The commissaris lifted lids. "Sausages, mmm! Bacon, a-ha! An omelet, splendid! The sergeant was telling me about your home-baked bread. Is that it?"

"Yes, sir."

"Came out very well, didn't it? Looks like the bread I buy from the Jewish baker on Sundays. Still warm, just like yours. You know, sheriff, the Dutch have never learned that breakfast is the one important meal in the day. We try to get by on stale bread that never had any taste in the first place, and maybe some jam, and a cup of weak tea. And sometimes porridge, bah! Disgusting, absolutely. My sister has retained the habit, of course."

"Go ahead, sir. It'll get cold."

The sergeant cut bread and the sheriff served. The commissaris began to eat.

"Amazing," the commissaris said some time later. "I didn't know I could eat that much. The stew was delicious. Lamb stew, wasn't it?"

"Yes sir, a dog got the lamb and we got the dog. The lamb was our prize. The subject gave it to us. I had it slaughtered and we kept it in the freezer. It's about finished now, but we'll have a deer next. The pay is poor, but we still manage to live well, thanks to the prisoners mostly. They keep the greenhouse going, and we have clams from the beach and there's a vegetable garden. The old sheriff was very good at organizing, and I'm planning to continue the tradition. The deputies are married and have their own homes, but I have to live in the jailhouse."

The meal was over and an old man came from the jail to clear the table. He poured more coffee.

"Shall I do the dishes now, sheriff?"

"No, later. I'll call you, Mac."

The old man nodded and went back into the jail. The heavy door closed behind him.

"What is he in for, sheriff?"

"For nothing in particular, sir. We picked him up because he was drunk and wandering around. He didn't want to go home. Mac lives by himself and he's out of firewood. I don't have too many prisoners just now. When I get some I'll make them cut a few cords for Mac. Then he'll want to go home again. He's one of the town drunks, okay for the first two weeks of the month, but when they drink their way through the welfare check they become a nuisance."

"And Mac makes himself useful here?"

"Oh yes, he likes being told what to do, like most of us. In a way that's why you're here, sir. To tell me what to do. The sergeant may have told you that homicide isn't really the sheriff's business, but it seems we've got ourselves into the situation now and I'll have to go on."

"But you are doing very well, sheriff. We aren't, I am afraid. We must be a burden to you, what with our inexperience and clumsiness. The Dodge is stuck on the estate again. We had to go back and fetch the station wagon and it isn't even snowing."

"I am not doing so well, sir, and I feel guilty about having given so little protection to the sergeant. My trouble is that I'm new too and the deputies aren't trained for this type of investigation.

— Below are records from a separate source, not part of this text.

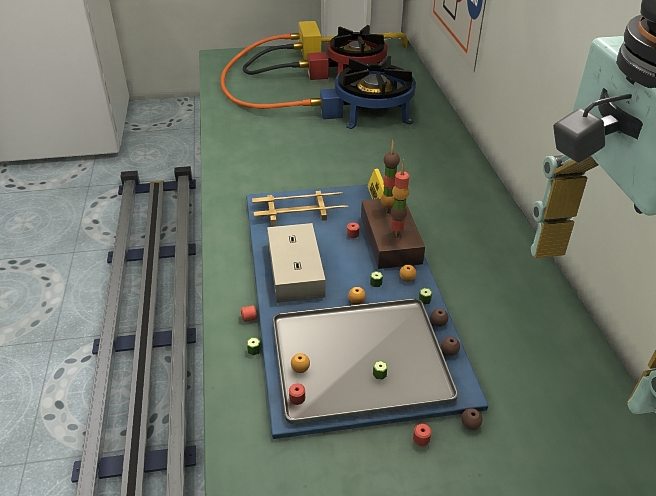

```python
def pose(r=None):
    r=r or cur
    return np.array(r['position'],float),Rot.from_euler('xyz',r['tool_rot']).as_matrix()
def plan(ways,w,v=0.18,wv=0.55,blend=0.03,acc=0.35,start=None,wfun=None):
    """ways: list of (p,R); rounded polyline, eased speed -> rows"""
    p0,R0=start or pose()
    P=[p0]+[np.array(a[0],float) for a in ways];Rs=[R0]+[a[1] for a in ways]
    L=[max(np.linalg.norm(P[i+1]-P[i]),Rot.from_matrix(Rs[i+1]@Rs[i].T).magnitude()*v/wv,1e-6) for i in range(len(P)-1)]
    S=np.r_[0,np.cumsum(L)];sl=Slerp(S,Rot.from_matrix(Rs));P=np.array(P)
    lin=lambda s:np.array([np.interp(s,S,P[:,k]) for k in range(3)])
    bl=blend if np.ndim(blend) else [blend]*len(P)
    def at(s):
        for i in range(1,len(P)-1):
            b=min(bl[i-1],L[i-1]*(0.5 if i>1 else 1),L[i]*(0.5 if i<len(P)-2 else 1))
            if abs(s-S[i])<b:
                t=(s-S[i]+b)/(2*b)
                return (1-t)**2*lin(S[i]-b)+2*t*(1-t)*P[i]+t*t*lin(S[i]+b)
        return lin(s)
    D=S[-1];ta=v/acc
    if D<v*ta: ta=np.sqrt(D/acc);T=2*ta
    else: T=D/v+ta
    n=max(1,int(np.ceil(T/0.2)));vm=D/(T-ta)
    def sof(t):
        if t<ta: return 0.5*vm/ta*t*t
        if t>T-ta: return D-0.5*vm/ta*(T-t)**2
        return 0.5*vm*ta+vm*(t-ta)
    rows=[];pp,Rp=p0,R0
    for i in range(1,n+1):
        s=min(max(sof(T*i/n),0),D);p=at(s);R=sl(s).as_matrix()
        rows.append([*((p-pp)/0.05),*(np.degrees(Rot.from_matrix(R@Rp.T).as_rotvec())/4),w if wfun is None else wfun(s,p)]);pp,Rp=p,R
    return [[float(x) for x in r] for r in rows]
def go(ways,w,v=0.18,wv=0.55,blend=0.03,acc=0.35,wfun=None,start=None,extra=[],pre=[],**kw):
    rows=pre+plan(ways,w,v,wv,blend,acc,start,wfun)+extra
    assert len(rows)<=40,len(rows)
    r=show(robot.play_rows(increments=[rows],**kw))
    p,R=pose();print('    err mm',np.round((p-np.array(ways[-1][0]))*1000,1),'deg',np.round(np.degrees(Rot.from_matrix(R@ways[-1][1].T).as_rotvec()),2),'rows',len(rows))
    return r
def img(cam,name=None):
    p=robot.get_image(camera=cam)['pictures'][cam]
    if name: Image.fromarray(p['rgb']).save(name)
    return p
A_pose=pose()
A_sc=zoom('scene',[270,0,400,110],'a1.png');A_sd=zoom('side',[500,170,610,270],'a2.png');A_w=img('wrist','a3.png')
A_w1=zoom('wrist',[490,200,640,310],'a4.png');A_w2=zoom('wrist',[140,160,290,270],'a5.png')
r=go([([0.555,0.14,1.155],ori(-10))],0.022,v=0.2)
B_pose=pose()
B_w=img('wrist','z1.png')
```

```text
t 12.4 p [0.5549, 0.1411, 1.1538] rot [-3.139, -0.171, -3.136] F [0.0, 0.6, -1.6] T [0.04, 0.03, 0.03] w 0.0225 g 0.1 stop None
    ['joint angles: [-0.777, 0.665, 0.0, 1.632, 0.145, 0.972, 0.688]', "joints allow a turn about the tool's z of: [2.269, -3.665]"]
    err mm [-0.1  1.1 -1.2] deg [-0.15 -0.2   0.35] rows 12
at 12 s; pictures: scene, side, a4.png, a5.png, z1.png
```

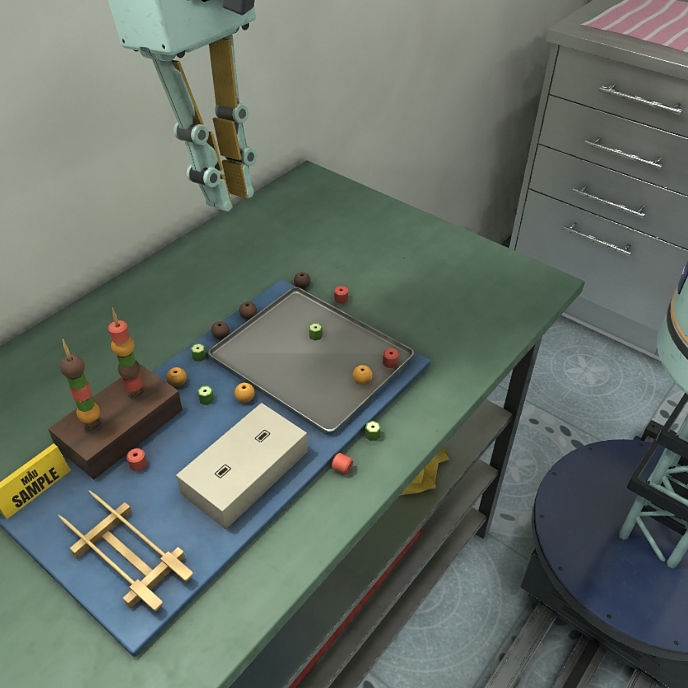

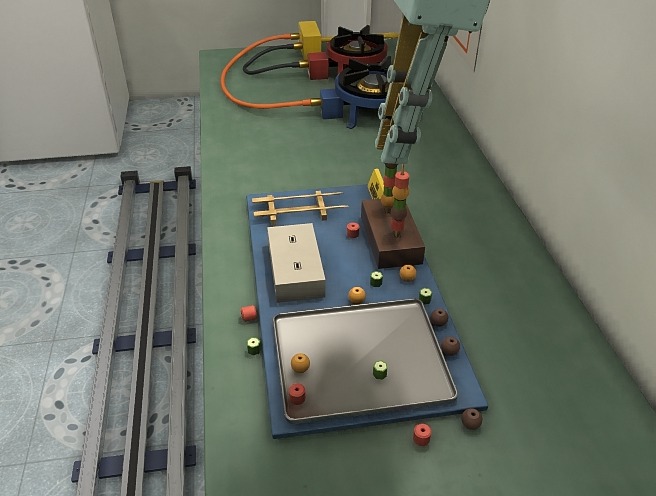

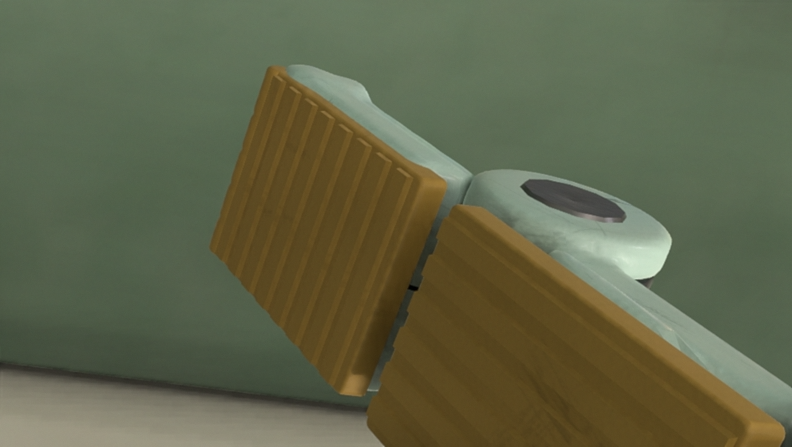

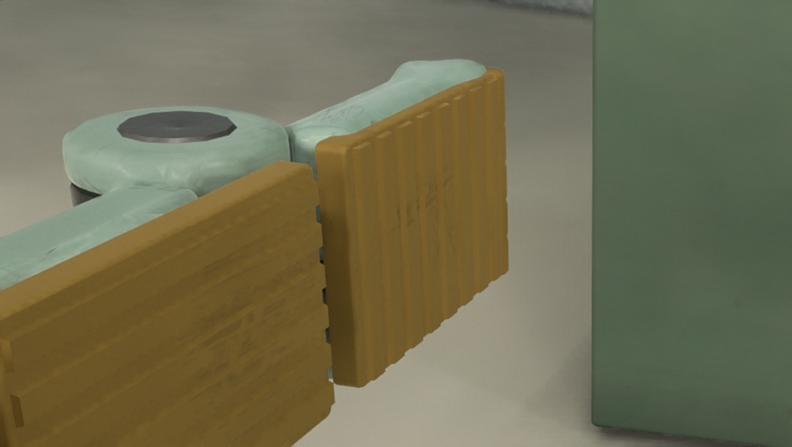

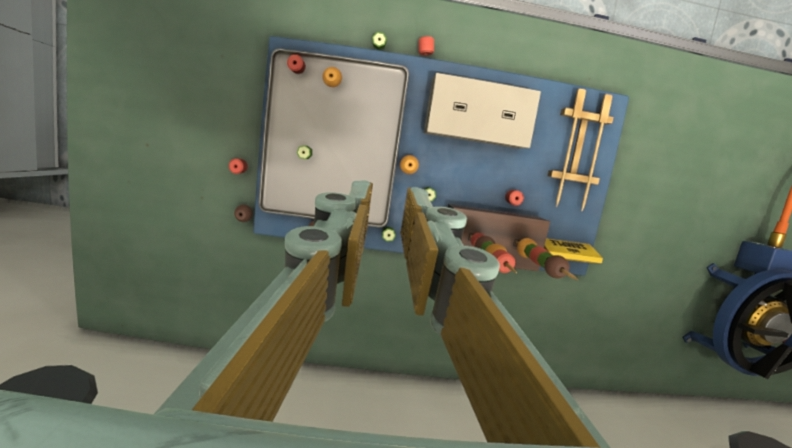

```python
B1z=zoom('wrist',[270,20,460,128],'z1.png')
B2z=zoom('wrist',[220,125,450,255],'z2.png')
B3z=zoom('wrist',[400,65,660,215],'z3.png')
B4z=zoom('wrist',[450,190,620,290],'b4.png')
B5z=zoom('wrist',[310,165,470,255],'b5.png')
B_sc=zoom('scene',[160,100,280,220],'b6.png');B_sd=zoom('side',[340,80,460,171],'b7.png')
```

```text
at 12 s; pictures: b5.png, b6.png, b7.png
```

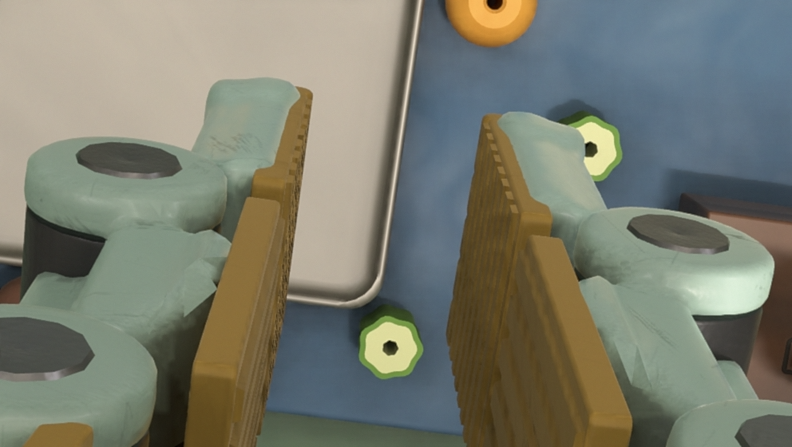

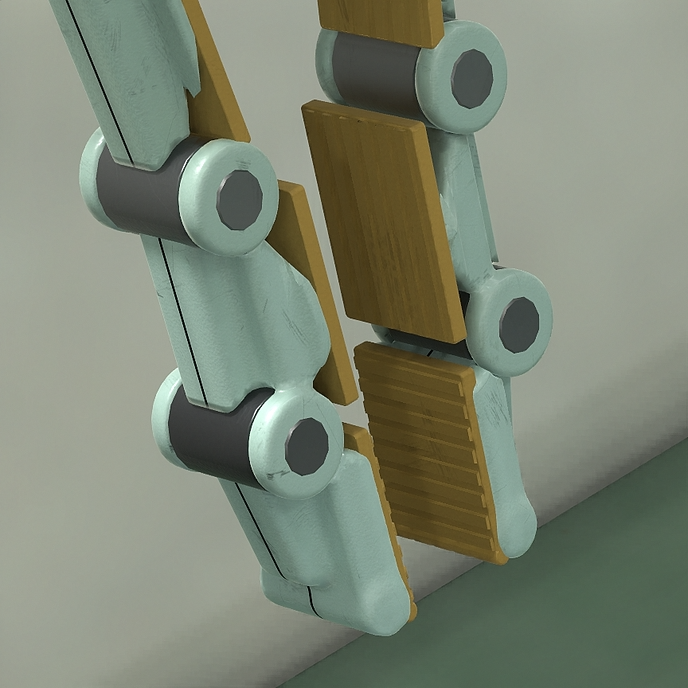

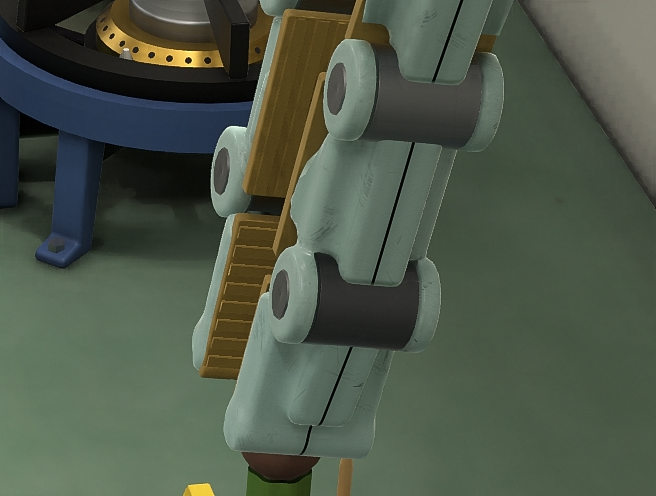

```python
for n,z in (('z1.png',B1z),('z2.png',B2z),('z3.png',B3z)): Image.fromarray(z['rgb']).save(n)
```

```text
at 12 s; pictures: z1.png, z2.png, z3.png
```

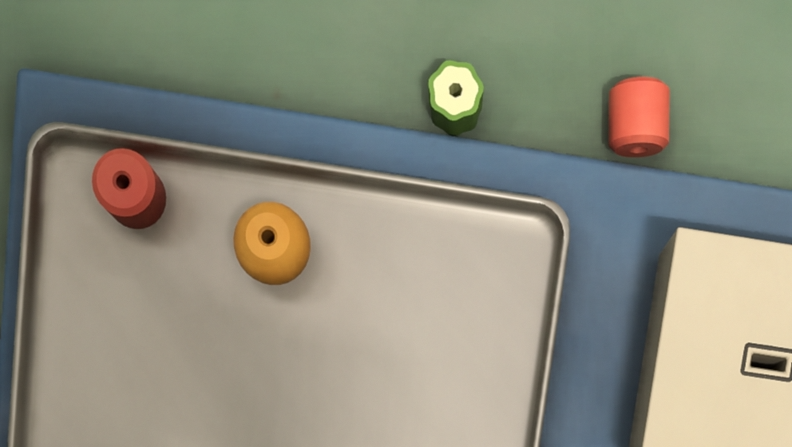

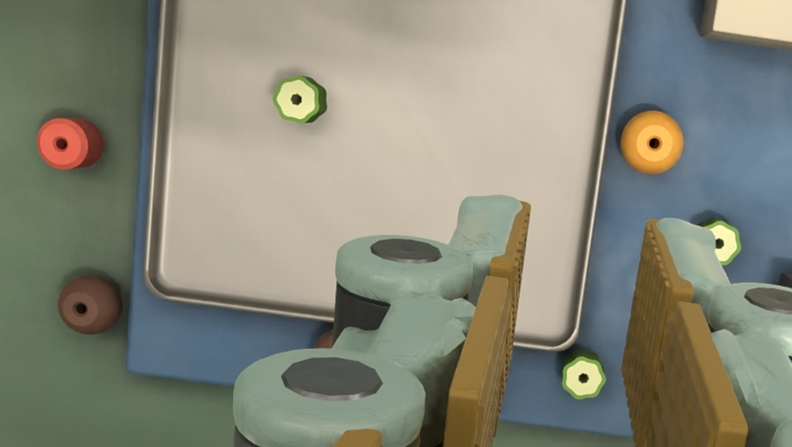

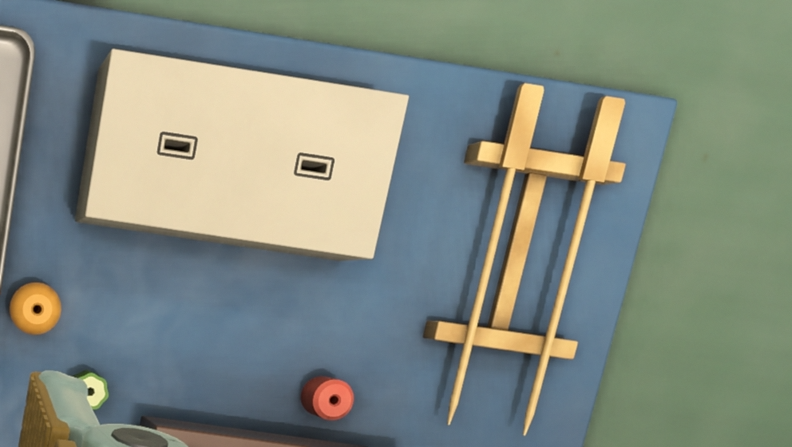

My chief deputy is showing signs of panic already, and the other two are young, converted rowdies who were hired because of their availability. They are good at fistfights and racing around with the siren going, but this thing is quite beyond their capacities."

The commissaris cleaned his mouth with his handkerchief and lit a cigar. "A homicide investigation has simple rules, sheriff, and I am sure you know them all. Name the suspects and question them and sniff about for information. Follow up any clue and try to fit it into a theory. If a clue doesn't fit, discard the theory. As I happened to be here I've taken the opportunity to talk to some of the people who seem to be involved with Cape Orca. That location is the center of it all, don't you agree?"

"Yes, sir."

"So who do we have? My dear sister, Suzanne, who prattles on and on but has never really lived here and knows nothing. Even so she did manage to tell me something last night. I'll bring that up later. Then there is Mrs. Wash and her gentleman-servant, Reggie. Then we have Michael Astrinsky, and last but not least Jeremy, the friendly hermit. The BMF gang is in and out of the whole unfortunate business too, but they are posing certain problems. I can't fit them in at all. Can you, sheriff?"

"They do consider the cape their private property, sir."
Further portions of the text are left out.